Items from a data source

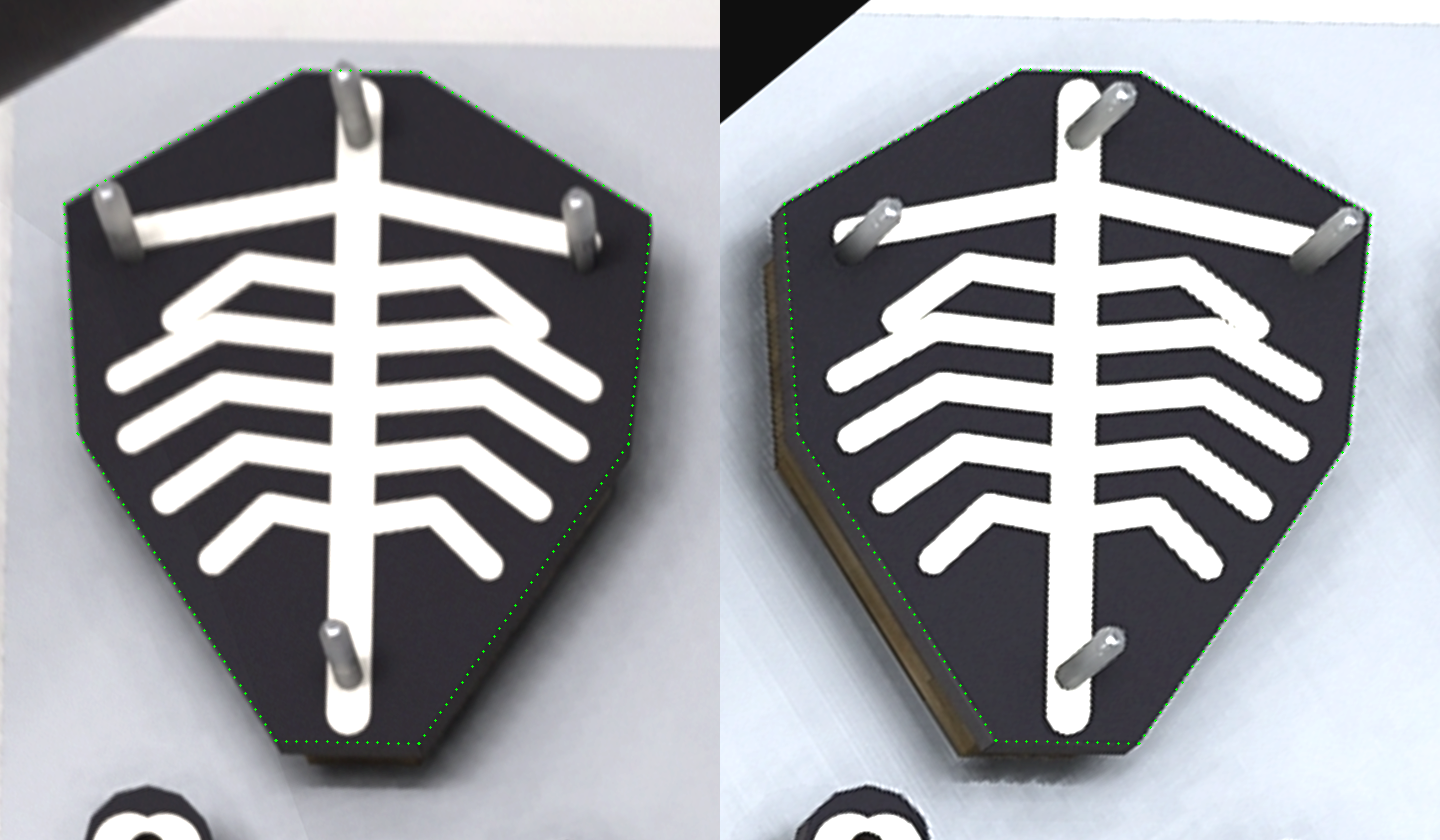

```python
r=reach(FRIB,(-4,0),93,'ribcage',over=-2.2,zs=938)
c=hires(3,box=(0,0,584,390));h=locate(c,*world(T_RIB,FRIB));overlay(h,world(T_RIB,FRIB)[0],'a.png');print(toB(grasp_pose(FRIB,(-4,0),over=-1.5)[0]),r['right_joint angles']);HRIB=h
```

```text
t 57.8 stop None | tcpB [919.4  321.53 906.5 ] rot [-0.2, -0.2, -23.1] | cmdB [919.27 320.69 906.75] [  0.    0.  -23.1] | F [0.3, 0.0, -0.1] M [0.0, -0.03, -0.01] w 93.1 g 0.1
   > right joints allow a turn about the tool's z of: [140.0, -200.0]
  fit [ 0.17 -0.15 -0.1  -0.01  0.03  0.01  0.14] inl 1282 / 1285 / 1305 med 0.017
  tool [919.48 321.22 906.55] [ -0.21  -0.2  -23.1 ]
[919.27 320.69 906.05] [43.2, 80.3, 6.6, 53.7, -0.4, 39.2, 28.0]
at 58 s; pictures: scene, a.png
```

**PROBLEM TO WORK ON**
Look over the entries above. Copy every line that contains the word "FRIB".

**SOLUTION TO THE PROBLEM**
r=reach(FRIB,(-4,0),93,'ribcage',over=-2.2,zs=938)
c=hires(3,box=(0,0,584,390));h=locate(c,*world(T_RIB,FRIB));overlay(h,world(T_RIB,FRIB)[0],'a.png');print(toB(grasp_pose(FRIB,(-4,0),over=-1.5)[0]),r['right_joint angles']);HRIB=h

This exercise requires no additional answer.